Весь этот вихрь высокопарных мыслей, изложенных мною выше, разумеется, не был таким стройным в то время, когда я сидел на полу, обнимая кресло, на котором перед этим сидела Джулиан. (Этим я тоже занимался довольно продолжительное время, возможно, до самого вечера.) Тогда я был слишком ошеломлен свалившимся на меня счастьем — радостью от сознания, что мне чудесным образом удалось познать идеальную любовь. В этом лучезарном световом потоке, разумеется, то и дело мелькали более земные помыслы, как маленькие птички, едва различимые для того, кто ослеплен светом при выходе из пещеры. Я приведу здесь два из них, так как они связаны с последующими событиями. Должен заметить, что эти соображения явились у меня не после того, как я понял, что влюблен, — они родились и возникли одновременно с любовью.
Ранее в этой моей исповеди я уже упоминал, как вся моя жизнь подвела меня к тому, что теперь произошло. Вряд ли можно осудить моего друга, проницательного читателя, если он выразит это следующим образом: мечты о том, чтобы стать большим художником, были попросту поисками большой человеческой любви. Это бывает, и даже довольно часто, особенно среди женщин. Любовь очень скоро может заслонить мечты об искусстве, они начнут казаться чем-то второстепенным, даже заблуждением. Я хочу сразу же сказать, что в данном случае это не так. Разумеется, поскольку все теперь было связано с Джулиан, то и мои честолюбивые писательские помыслы были связаны с Джулиан. Но они тем самым не зачеркивались. Скорее произошло нечто обратное. Она наделила меня силой, о которой раньше я не мог и мечтать, и я знал, что эта сила непременно проявится в моем творчестве. То, что движет вселенной, звездами, отдаленными галактиками, элементарными частицами материи, соединило эти две вещи — мою любовь и мое искусство — в одно нераздельное целое. Я знал, что и то и другое в конце концов одно и то же. И теперь я, обновленный человек, в своей любви и в своем искусстве подчинялся одним и тем же законам, признавал одну власть. Об этом своем убеждении я еще буду говорить и объясню более подробно, что я имею в виду.

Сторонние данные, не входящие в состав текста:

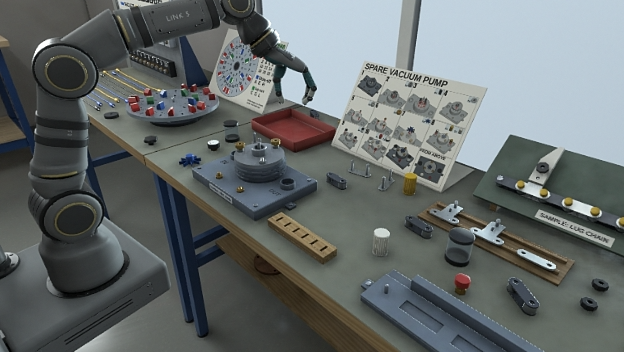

Второе, что мне стало абсолютно ясно и что я осознал в первое же мгновенье, было следующее: я никогда-никогда-никогда не смогу признаться в своей любви. Эта мысль причинила мне сильную боль, и если я тут же от нее не умер, то лишь потому, что, видно, непомерно сильна и ipse facto чиста была моя любовь к Джулиан. Любить ее уже было достаточным счастьем. Наслаждение, которое я мог бы испытать, говоря ей о своей любви, было ничтожным в сравнении с той божественной радостью, которую я испытывал от того, что она просто существует. В тот момент мое потрясенное воображение даже не могло подсказать мне никаких дальнейших радостей любви, не говоря уже о том, чтобы их себе представить. Мне было даже неважно, когда я увижу ее снова. Я не строил никаких планов относительно этого. Кто я такой, чтобы строить планы? Я был бы, конечно, огорчен, если бы мне сказали, что больше я никогда ее не увижу, но от этого огорчения тут же не осталось бы и следа, оно растворилось бы в величайшем созидательном наплыве моего обожания. Это не был бред. Те, кто любил так, как я, меня поймут. Это было переполнявшее душу чувство реальности, сознание, что ты наконец реален и видишь реальное. Столы, стулья, рюмки с хересом, ворс на ковре, пыль — все было реальным.